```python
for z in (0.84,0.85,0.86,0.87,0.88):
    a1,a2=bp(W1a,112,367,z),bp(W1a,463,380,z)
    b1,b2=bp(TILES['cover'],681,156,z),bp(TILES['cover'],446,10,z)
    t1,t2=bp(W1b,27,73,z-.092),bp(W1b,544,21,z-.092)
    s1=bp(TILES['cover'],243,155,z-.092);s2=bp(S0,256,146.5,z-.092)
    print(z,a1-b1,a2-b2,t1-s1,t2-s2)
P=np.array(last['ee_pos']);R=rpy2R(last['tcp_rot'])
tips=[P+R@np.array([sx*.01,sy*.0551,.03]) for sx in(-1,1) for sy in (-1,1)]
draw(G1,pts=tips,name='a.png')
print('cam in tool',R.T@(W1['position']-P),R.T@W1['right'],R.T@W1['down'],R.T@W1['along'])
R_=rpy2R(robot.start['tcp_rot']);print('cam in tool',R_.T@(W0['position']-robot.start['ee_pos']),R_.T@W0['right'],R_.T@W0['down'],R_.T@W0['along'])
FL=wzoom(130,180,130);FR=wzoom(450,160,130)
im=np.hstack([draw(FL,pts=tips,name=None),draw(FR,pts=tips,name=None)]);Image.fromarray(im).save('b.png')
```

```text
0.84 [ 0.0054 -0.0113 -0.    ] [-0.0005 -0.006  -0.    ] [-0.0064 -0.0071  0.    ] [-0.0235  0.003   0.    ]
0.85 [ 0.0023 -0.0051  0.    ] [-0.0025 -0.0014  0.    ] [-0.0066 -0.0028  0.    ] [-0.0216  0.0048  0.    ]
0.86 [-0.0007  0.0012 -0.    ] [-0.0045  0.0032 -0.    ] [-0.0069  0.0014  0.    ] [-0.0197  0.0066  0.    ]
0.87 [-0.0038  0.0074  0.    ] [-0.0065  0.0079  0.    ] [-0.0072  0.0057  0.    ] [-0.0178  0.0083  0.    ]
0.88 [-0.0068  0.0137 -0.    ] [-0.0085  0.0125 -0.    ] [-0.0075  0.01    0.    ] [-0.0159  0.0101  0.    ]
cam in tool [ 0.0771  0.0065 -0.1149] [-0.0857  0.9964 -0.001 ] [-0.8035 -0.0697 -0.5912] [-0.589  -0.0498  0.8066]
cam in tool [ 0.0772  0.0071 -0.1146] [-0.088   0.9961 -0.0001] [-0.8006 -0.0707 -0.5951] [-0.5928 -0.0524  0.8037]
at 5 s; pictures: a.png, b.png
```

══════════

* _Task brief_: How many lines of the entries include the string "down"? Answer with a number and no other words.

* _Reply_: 2